Each week, I will field questions via Twitter with the hashtag #VikingsMail, then will deliver the answers over the weekend.

INDIANAPOLIS -- The Minnesota Vikings' contingent of front office people and coaches is arriving in Indianapolis this week, with plenty of prospects to meet and a glaring hole at quarterback at or near the top of their to-do list. The Vikings have the No. 8 pick in the draft, however, which means they'll likely need to move up or hope for some help if they want to get one of the top quarterbacks.

That's part of the reason we've spent so much time looking at the Vikings' other options for the No. 8 pick, and it's entirely possible the Vikings will still be looking for a young quarterback when their second-round pick (No. 40 overall) comes up on May 9.

Would the Vikings be better off dealing that second-round pick to the Washington Redskins for Kirk Cousins or to the New England Patriots for Ryan Mallett? It's a question they'll certainly have to explore.

According to the Washington Post, the Redskins want a second-round pick for Cousins, and the Patriots reportedly have a similar asking price for Mallett. Both quarterbacks are 25, and would come with some NFL seasoning -- Cousins has started four games the last two seasons for the Redskins, while Mallett has backed up Tom Brady for three seasons -- but they'd carry some risks, too.

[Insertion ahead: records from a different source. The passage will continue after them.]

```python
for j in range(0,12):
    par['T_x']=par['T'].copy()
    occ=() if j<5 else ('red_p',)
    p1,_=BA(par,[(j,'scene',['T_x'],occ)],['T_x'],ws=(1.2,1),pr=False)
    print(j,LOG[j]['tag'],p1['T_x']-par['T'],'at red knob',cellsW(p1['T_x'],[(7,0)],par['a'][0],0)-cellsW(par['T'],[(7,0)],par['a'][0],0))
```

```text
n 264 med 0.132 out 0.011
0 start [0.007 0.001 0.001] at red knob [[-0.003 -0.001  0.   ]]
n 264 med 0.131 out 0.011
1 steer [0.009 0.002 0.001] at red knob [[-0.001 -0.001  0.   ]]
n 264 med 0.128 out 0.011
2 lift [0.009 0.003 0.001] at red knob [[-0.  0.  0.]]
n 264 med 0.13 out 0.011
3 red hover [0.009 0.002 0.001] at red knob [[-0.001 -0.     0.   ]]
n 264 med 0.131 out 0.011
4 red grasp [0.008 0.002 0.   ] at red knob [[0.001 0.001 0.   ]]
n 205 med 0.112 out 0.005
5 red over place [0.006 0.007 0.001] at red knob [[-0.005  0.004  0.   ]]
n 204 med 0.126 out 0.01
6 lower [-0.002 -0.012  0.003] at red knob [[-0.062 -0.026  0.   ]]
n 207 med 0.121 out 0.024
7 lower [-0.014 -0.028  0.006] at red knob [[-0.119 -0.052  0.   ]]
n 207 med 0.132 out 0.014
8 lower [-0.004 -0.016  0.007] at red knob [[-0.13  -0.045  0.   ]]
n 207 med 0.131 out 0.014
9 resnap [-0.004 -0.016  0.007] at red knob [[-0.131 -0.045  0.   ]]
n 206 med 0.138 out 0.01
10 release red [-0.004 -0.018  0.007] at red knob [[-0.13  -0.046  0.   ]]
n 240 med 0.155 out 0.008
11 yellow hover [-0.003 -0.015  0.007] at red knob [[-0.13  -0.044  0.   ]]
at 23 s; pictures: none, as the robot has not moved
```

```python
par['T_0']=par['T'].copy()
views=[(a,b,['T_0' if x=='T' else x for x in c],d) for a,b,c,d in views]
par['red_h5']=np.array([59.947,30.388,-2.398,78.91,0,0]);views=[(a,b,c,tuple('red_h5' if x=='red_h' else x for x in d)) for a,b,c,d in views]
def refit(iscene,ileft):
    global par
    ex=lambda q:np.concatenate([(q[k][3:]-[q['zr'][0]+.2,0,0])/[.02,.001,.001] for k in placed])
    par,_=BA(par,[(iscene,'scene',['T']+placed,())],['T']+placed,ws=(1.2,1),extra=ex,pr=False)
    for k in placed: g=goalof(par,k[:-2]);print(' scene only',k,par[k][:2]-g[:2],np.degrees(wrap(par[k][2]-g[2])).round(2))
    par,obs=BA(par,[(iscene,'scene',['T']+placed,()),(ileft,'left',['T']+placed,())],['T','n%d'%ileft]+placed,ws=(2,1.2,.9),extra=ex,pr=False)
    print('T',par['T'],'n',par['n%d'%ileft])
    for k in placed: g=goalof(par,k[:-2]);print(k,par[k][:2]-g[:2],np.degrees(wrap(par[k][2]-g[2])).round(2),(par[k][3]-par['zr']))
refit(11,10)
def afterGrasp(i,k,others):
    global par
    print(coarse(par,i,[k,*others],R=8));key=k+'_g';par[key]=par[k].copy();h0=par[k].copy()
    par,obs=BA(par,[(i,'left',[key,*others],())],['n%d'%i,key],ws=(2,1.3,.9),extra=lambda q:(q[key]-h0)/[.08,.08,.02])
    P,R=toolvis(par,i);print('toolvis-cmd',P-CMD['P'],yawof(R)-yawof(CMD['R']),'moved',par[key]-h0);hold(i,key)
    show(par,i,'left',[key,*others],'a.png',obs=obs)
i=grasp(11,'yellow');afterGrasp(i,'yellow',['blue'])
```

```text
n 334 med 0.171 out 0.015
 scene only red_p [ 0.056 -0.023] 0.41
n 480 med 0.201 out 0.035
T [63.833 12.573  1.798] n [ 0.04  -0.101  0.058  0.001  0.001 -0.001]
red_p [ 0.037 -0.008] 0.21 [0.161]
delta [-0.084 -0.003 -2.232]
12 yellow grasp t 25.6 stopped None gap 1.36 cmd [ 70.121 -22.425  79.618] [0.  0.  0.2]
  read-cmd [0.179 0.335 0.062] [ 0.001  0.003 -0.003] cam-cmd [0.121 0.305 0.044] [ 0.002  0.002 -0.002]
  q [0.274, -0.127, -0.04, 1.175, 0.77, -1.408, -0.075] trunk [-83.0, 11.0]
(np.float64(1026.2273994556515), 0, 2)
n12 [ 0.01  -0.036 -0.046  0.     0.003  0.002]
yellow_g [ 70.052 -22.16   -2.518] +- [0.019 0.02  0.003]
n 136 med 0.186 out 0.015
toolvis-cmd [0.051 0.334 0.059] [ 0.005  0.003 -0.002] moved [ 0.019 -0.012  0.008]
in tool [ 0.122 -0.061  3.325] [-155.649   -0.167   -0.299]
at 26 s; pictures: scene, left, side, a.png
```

Cousins threw seven interceptions while playing in five games (starting three) for the Redskins in 2013, while Mallett hasn't started a NFL game. The Vikings would have evaluated both quarterbacks as they were coming out of the draft -- and in Mallett's case, they would have passed on him when they selected Christian Ponder in 2011. There can be a tendency to over-value the hot backup of the moment (see: Matt Flynn or Matt Schaub), but in the case of Matt Hasselbeck with the Seahawks, trading for a backup can be a viable path to finding a franchise QB.

And if the price were a second-round pick, the Vikings would have to seriously weigh a trade as an option in the event they don't get a quarterback in the first round. They'd have to stack up Cousins or Mallett against QBs like LSU's Zach Mettenberger, Fresno State's Derek Carr or or Eastern Illinois' Jimmy Garoppolo, and determine if a quarterback with some NFL experience is a better option. They'd have to navigate the financial landscape with two quarterbacks on the back ends of their rookie contracts, and realize they wouldn't get the benefit of starting those quarterbacks in the most affordable years of their careers.

It's certainly an option, though, and as they size up their quarterback prospects, the Vikings will no doubt consider it.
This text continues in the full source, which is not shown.